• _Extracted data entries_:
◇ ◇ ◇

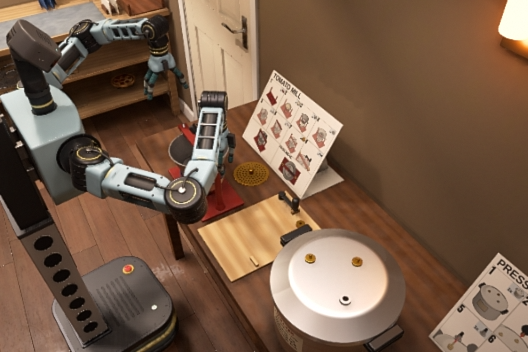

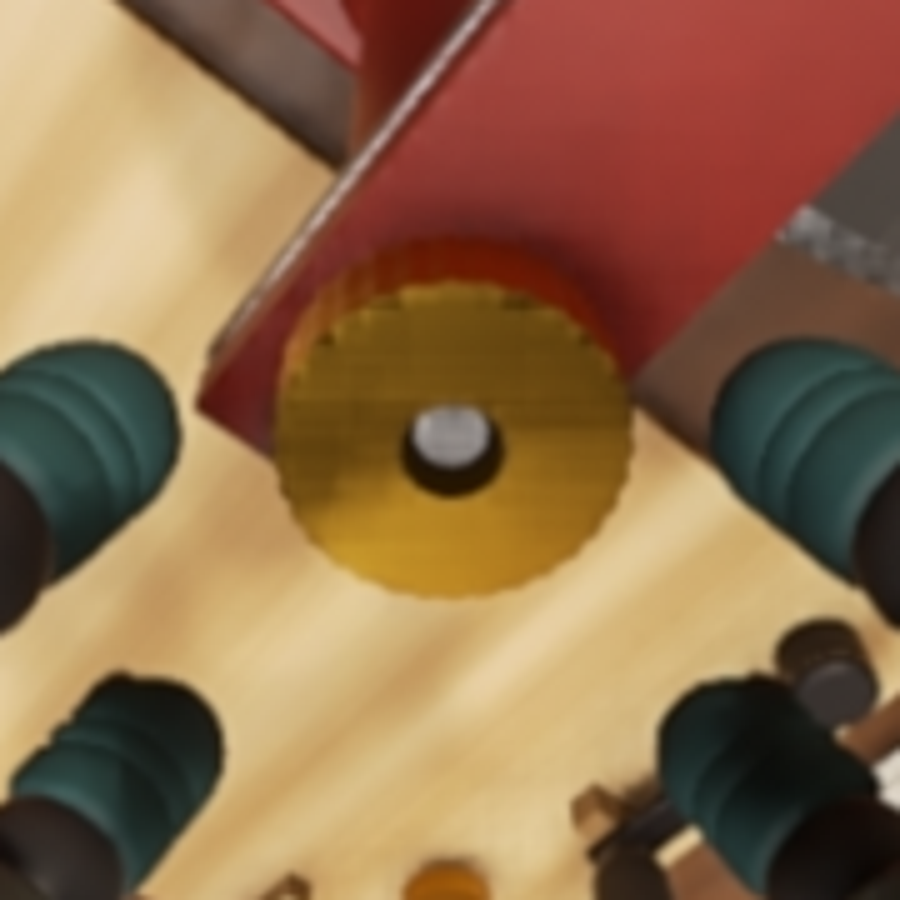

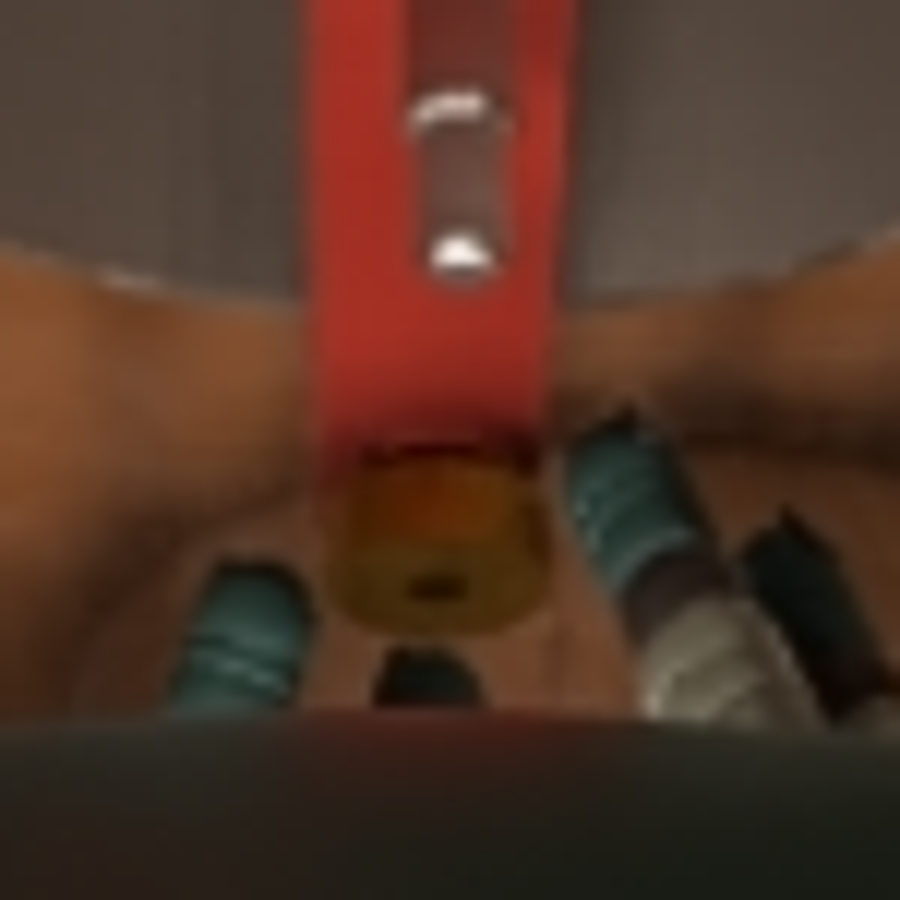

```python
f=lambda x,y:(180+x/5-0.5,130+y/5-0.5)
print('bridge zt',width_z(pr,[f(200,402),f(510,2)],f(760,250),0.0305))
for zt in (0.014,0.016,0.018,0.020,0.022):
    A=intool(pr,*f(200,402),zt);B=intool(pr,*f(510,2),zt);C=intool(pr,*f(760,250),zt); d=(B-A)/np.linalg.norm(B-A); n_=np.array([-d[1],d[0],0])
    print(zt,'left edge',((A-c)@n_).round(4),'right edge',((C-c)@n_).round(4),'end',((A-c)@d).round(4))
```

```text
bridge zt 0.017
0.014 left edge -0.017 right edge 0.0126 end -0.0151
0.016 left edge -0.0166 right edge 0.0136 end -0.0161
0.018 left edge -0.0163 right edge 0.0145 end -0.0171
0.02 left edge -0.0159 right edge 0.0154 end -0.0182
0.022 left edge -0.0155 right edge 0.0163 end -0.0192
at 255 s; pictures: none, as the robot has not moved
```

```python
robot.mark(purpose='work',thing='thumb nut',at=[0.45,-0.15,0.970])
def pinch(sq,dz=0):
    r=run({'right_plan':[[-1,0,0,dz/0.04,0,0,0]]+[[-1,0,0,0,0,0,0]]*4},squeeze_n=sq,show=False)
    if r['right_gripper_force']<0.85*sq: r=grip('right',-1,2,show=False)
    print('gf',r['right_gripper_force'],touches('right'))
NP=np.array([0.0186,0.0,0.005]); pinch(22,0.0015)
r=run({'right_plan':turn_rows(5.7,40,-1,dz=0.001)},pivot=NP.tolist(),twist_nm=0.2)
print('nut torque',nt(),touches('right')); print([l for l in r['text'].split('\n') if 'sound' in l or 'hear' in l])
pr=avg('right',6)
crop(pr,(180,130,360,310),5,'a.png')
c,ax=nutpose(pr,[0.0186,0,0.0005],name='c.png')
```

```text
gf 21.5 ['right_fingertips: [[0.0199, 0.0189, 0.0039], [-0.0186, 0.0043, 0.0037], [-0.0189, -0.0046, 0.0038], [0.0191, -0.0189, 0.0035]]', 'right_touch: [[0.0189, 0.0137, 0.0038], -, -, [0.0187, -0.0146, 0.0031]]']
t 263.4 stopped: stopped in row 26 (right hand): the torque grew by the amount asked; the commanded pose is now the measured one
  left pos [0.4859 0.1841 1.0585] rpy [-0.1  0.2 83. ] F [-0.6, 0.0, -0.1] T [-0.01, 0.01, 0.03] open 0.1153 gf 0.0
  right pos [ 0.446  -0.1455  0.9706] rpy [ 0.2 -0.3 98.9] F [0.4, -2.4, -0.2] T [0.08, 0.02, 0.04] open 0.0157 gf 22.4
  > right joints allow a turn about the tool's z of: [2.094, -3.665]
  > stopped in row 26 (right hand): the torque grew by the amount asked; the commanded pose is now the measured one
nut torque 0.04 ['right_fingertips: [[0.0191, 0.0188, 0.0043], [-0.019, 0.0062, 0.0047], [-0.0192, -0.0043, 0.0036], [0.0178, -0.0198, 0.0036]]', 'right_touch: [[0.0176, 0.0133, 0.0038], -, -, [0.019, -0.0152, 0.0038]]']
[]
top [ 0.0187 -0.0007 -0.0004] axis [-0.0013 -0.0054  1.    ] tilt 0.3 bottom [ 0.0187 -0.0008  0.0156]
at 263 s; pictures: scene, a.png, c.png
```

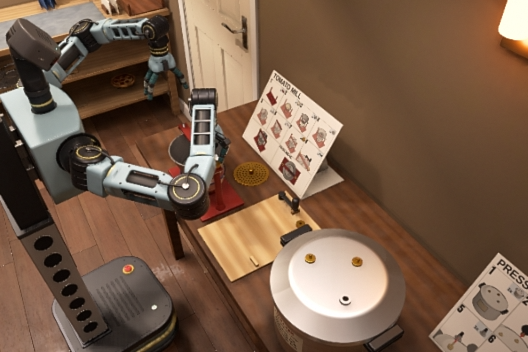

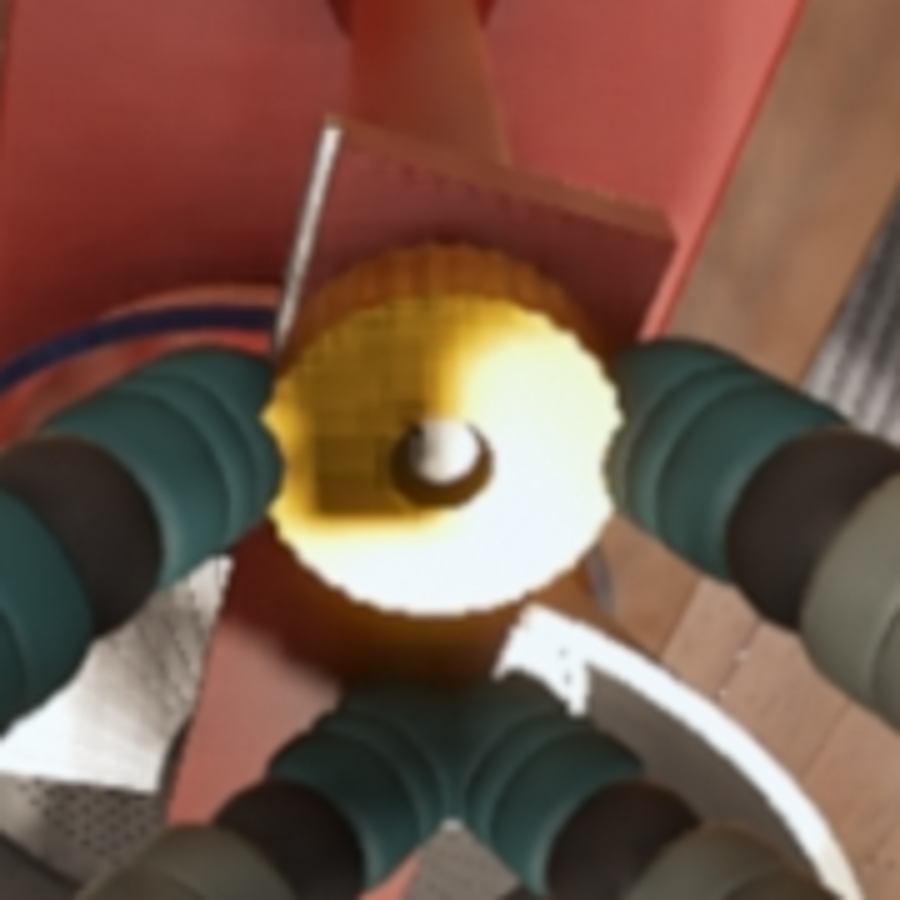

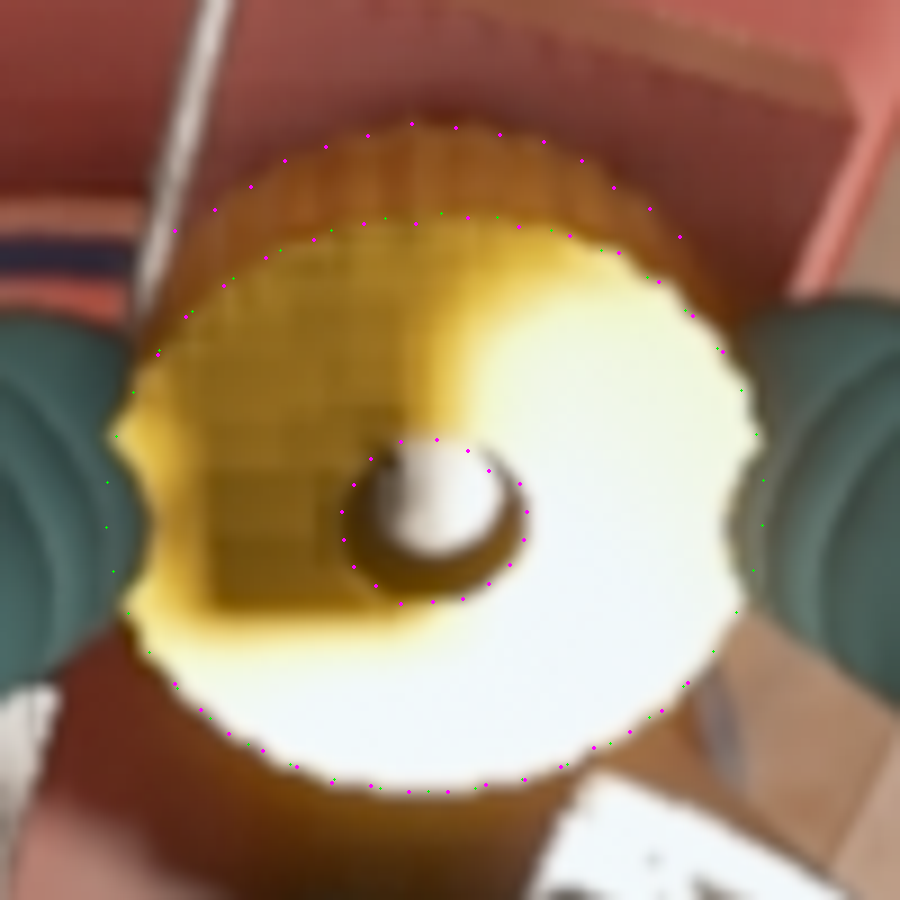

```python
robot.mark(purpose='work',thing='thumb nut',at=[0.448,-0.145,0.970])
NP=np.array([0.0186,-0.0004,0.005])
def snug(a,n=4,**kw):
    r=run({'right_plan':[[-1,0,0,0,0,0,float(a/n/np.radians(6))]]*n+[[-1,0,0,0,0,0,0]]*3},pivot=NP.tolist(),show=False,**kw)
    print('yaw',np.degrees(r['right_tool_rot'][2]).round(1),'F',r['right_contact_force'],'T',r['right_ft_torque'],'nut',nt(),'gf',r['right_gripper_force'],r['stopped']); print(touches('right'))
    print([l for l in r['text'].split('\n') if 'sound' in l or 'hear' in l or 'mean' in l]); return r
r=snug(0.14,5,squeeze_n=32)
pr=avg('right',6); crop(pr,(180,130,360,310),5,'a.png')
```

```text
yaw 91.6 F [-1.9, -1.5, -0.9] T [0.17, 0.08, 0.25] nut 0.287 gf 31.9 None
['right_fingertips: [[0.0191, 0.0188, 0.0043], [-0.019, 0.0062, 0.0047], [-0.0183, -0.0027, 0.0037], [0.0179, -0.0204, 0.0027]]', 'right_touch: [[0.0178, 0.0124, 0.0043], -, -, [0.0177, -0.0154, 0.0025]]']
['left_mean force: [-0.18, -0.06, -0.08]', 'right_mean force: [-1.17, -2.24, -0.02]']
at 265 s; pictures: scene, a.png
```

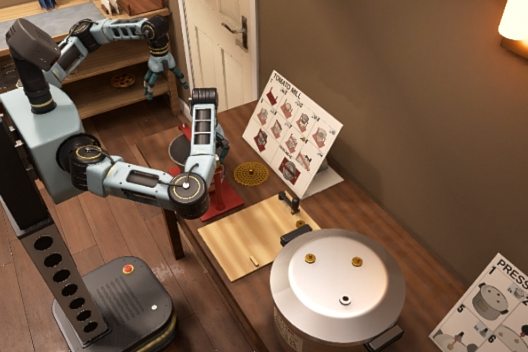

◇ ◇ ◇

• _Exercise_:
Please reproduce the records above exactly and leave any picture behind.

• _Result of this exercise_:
```python
f=lambda x,y:(180+x/5-0.5,130+y/5-0.5)
print('bridge zt',width_z(pr,[f(200,402),f(510,2)],f(760,250),0.0305))
for zt in (0.014,0.016,0.018,0.020,0.022):
    A=intool(pr,*f(200,402),zt);B=intool(pr,*f(510,2),zt);C=intool(pr,*f(760,250),zt); d=(B-A)/np.linalg.norm(B-A); n_=np.array([-d[1],d[0],0])
    print(zt,'left edge',((A-c)@n_).round(4),'right edge',((C-c)@n_).round(4),'end',((A-c)@d).round(4))
```

```text
bridge zt 0.017
0.014 left edge -0.017 right edge 0.0126 end -0.0151
0.016 left edge -0.0166 right edge 0.0136 end -0.0161
0.018 left edge -0.0163 right edge 0.0145 end -0.0171
0.02 left edge -0.0159 right edge 0.0154 end -0.0182
0.022 left edge -0.0155 right edge 0.0163 end -0.0192
at 255 s; pictures: none, as the robot has not moved
```

```python
robot.mark(purpose='work',thing='thumb nut',at=[0.45,-0.15,0.970])
def pinch(sq,dz=0):
    r=run({'right_plan':[[-1,0,0,dz/0.04,0,0,0]]+[[-1,0,0,0,0,0,0]]*4},squeeze_n=sq,show=False)
    if r['right_gripper_force']<0.85*sq: r=grip('right',-1,2,show=False)
    print('gf',r['right_gripper_force'],touches('right'))
NP=np.array([0.0186,0.0,0.005]); pinch(22,0.0015)
r=run({'right_plan':turn_rows(5.7,40,-1,dz=0.001)},pivot=NP.tolist(),twist_nm=0.2)
print('nut torque',nt(),touches('right')); print([l for l in r['text'].split('\n') if 'sound' in l or 'hear' in l])
pr=avg('right',6)
crop(pr,(180,130,360,310),5,'a.png')
c,ax=nutpose(pr,[0.0186,0,0.0005],name='c.png')
```

```text
gf 21.5 ['right_fingertips: [[0.0199, 0.0189, 0.0039], [-0.0186, 0.0043, 0.0037], [-0.0189, -0.0046, 0.0038], [0.0191, -0.0189, 0.0035]]', 'right_touch: [[0.0189, 0.0137, 0.0038], -, -, [0.0187, -0.0146, 0.0031]]']
t 263.4 stopped: stopped in row 26 (right hand): the torque grew by the amount asked; the commanded pose is now the measured one
  left pos [0.4859 0.1841 1.0585] rpy [-0.1  0.2 83. ] F [-0.6, 0.0, -0.1] T [-0.01, 0.01, 0.03] open 0.1153 gf 0.0
  right pos [ 0.446  -0.1455  0.9706] rpy [ 0.2 -0.3 98.9] F [0.4, -2.4, -0.2] T [0.08, 0.02, 0.04] open 0.0157 gf 22.4
  > right joints allow a turn about the tool's z of: [2.094, -3.665]
  > stopped in row 26 (right hand): the torque grew by the amount asked; the commanded pose is now the measured one
nut torque 0.04 ['right_fingertips: [[0.0191, 0.0188, 0.0043], [-0.019, 0.0062, 0.0047], [-0.0192, -0.0043, 0.0036], [0.0178, -0.0198, 0.0036]]', 'right_touch: [[0.0176, 0.0133, 0.0038], -, -, [0.019, -0.0152, 0.0038]]']
[]
top [ 0.0187 -0.0007 -0.0004] axis [-0.0013 -0.0054  1.    ] tilt 0.3 bottom [ 0.0187 -0.0008  0.0156]
at 263 s; pictures: scene, a.png, c.png
```




```python
robot.mark(purpose='work',thing='thumb nut',at=[0.448,-0.145,0.970])
NP=np.array([0.0186,-0.0004,0.005])
def snug(a,n=4,**kw):
    r=run({'right_plan':[[-1,0,0,0,0,0,float(a/n/np.radians(6))]]*n+[[-1,0,0,0,0,0,0]]*3},pivot=NP.tolist(),show=False,**kw)
    print('yaw',np.degrees(r['right_tool_rot'][2]).round(1),'F',r['right_contact_force'],'T',r['right_ft_torque'],'nut',nt(),'gf',r['right_gripper_force'],r['stopped']); print(touches('right'))
    print([l for l in r['text'].split('\n') if 'sound' in l or 'hear' in l or 'mean' in l]); return r
r=snug(0.14,5,squeeze_n=32)
pr=avg('right',6); crop(pr,(180,130,360,310),5,'a.png')
```

```text
yaw 91.6 F [-1.9, -1.5, -0.9] T [0.17, 0.08, 0.25] nut 0.287 gf 31.9 None
['right_fingertips: [[0.0191, 0.0188, 0.0043], [-0.019, 0.0062, 0.0047], [-0.0183, -0.0027, 0.0037], [0.0179, -0.0204, 0.0027]]', 'right_touch: [[0.0178, 0.0124, 0.0043], -, -, [0.0177, -0.0154, 0.0025]]']
['left_mean force: [-0.18, -0.06, -0.08]', 'right_mean force: [-1.17, -2.24, -0.02]']
at 265 s; pictures: scene, a.png
```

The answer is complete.